Hyperreflectivity in the outer retinal layers in an active SC lesion is believed to be suggestive of acute inflammation involving deeper retinal and choroidal structures. From the OCT findings of our patients, we speculate that in an acute lesion of SLC, there is an increased metabolic activity caused by primary inflammation of the RPE cells. Release of inflammatory mediators into the retinal layers adjacent to the RPE causes a fuzzy, hyperreflective appearance on SD-OCT. Following an acute inflammatory episode, the RPE cells undergo hyperplasia and hypertrophy which is evident as hyperautofluorescence on FAF due to increased collection of lipofuscin. This corresponds to the localized, knobbly elevations of the outer retinal layers which represents clumping of the inflamed RPE cells. Once these damaged RPE cells undergo atrophy, there is an irreversible loss of photoreceptors giving rise to the loss of the outer retinal layers on OCT. The simultaneous increased hypoautofluorescence depicts the atrophied RPE cells. The late pigmentation of the retinal scar associated with RPE hypertrophy or hyperplasia also leads to a decreased FAF signal (especially when photoreceptors are disrupted), as can also be seen in Figs. 1 and 2. The baring of choroidal vessels in healed lesions of SC in contrast to their masking by hyperpigmentary changes of the RPE in SLC may also be due to entirely different entities affecting the inner choroid and the RPE cells, respectively.

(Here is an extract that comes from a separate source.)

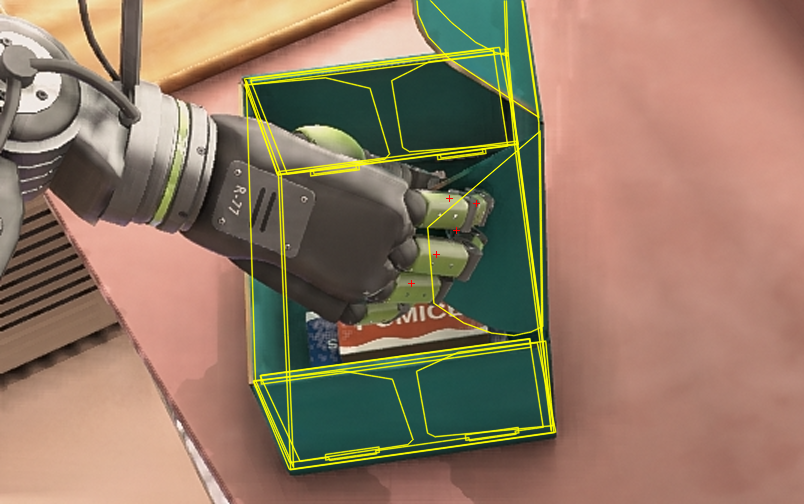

The limitations of our study include a small number of cases and lack of clinicopathologic correlation. The outer retinal bands on SD-OCT, particularly IS/OS junction and POST, have not been so far correlated to the histological structures, and such correlation is still mostly presumed. However, the sequential ultrastructural changes in the outer retinal morphology on SD-OCT scans as seen in our patients provide important information that may add a new dimension in understanding the primary site of pathology in inflammatory conditions affecting the choroid and the RPE–photoreceptor complex.